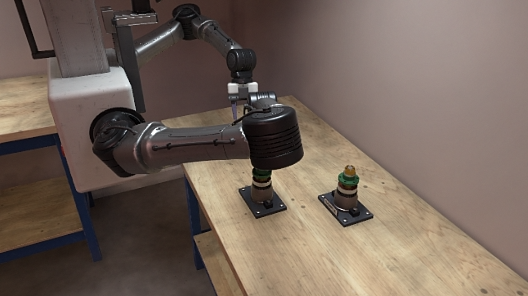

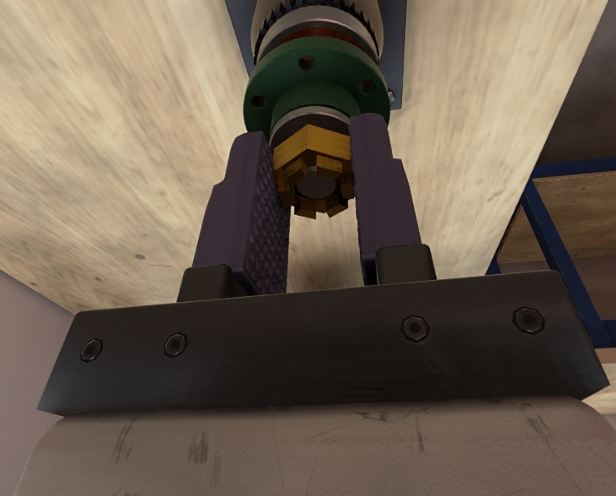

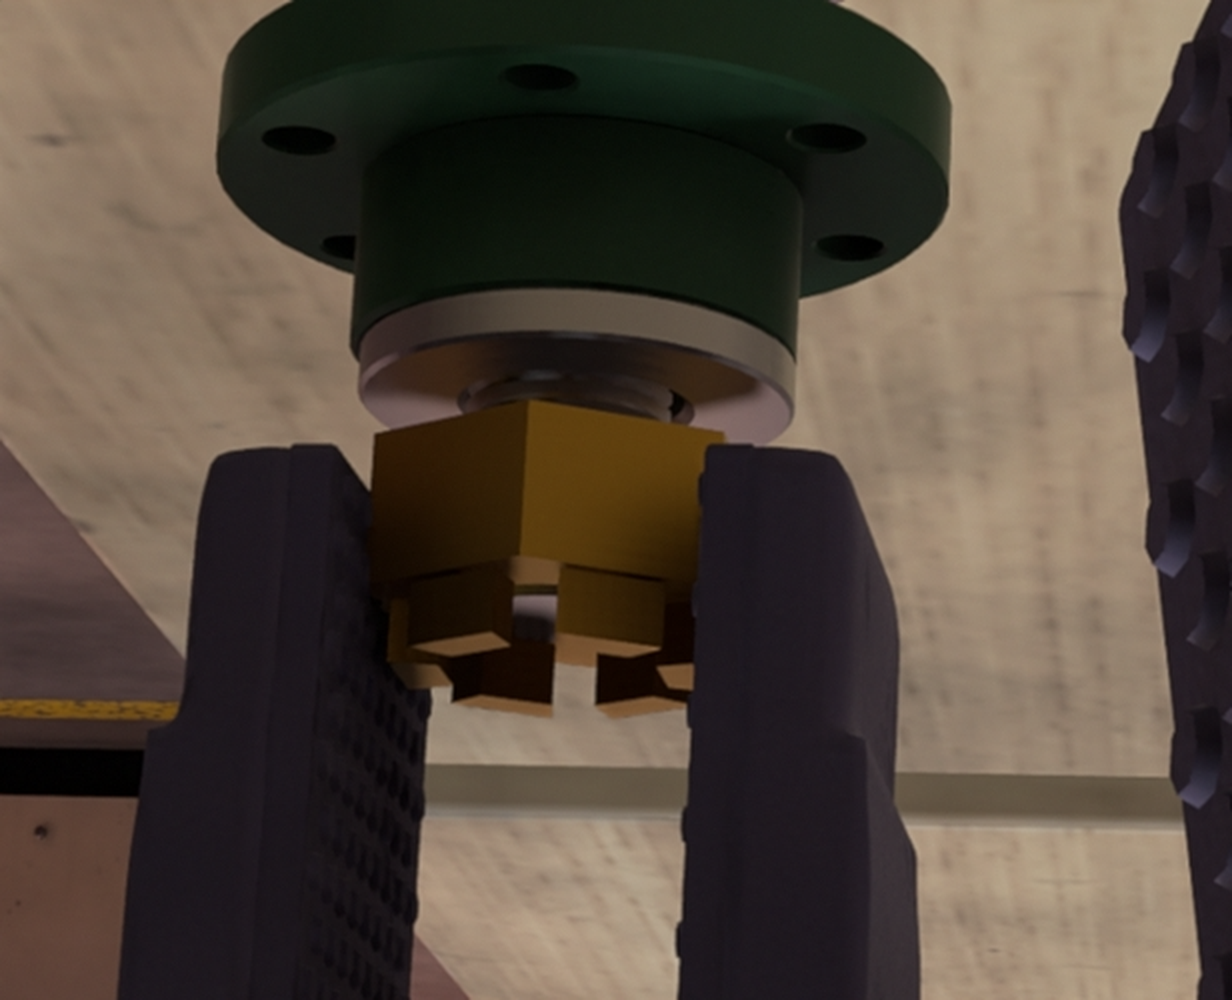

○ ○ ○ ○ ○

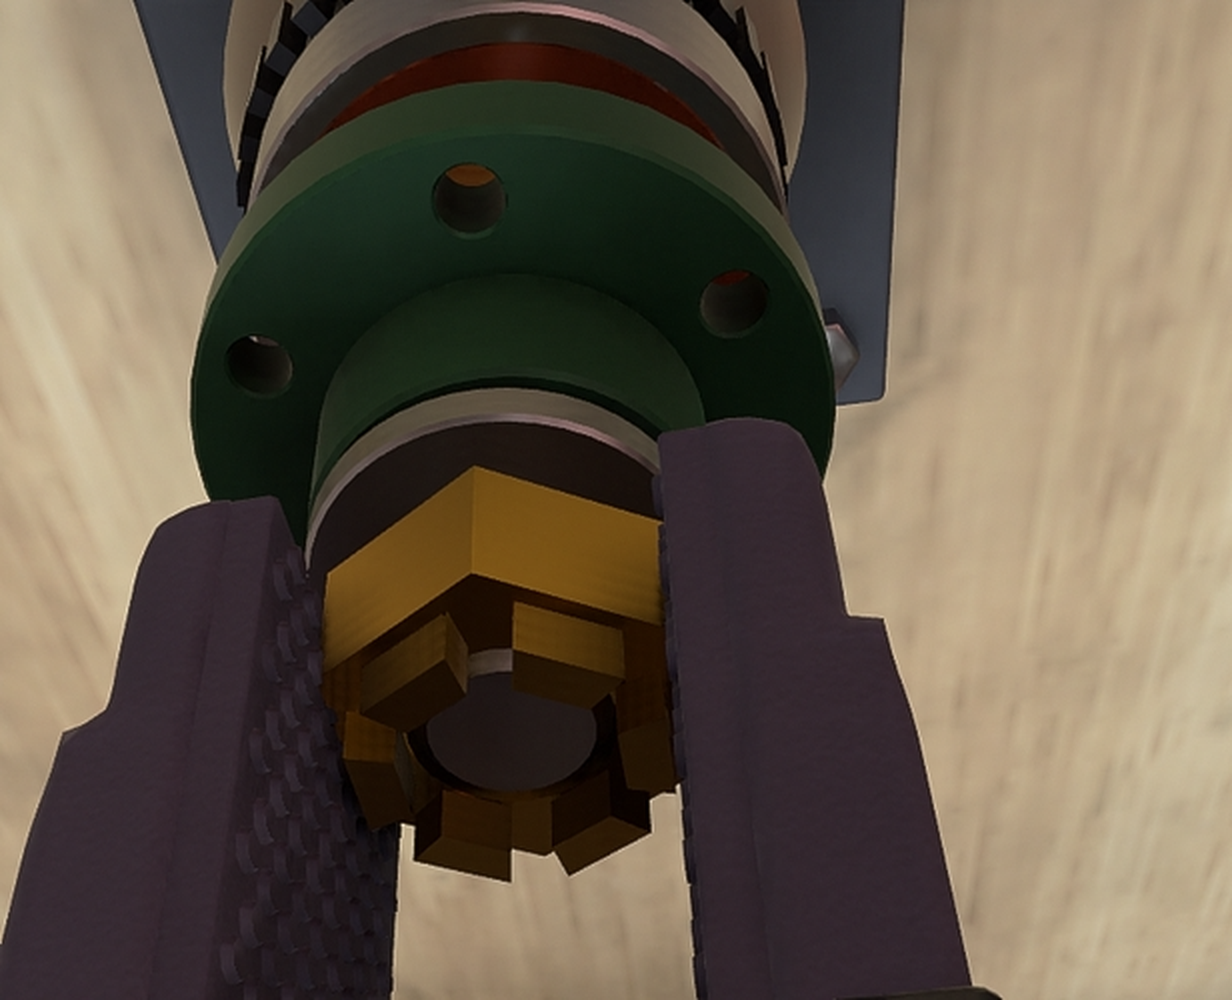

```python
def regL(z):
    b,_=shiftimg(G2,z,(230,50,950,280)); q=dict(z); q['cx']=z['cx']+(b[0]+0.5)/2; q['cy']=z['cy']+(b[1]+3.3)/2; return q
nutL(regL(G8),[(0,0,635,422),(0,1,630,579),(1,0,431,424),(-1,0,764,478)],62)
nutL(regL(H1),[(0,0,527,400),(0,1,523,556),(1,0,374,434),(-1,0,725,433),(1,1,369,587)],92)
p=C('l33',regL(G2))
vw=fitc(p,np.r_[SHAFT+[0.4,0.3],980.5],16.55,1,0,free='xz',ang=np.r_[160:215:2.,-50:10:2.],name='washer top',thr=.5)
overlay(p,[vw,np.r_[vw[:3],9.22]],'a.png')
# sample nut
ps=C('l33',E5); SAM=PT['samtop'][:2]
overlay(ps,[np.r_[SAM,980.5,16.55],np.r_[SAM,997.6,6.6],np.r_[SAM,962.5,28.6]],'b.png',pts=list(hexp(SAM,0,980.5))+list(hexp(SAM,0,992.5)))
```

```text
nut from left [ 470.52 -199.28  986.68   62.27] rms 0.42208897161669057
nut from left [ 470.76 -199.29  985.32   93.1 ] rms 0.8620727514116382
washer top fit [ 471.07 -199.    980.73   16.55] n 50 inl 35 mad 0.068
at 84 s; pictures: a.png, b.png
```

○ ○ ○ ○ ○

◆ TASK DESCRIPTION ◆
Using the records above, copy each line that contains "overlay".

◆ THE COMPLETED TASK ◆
overlay(p,[vw,np.r_[vw[:3],9.22]],'a.png')
overlay(ps,[np.r_[SAM,980.5,16.55],np.r_[SAM,997.6,6.6],np.r_[SAM,962.5,28.6]],'b.png',pts=list(hexp(SAM,0,980.5))+list(hexp(SAM,0,992.5)))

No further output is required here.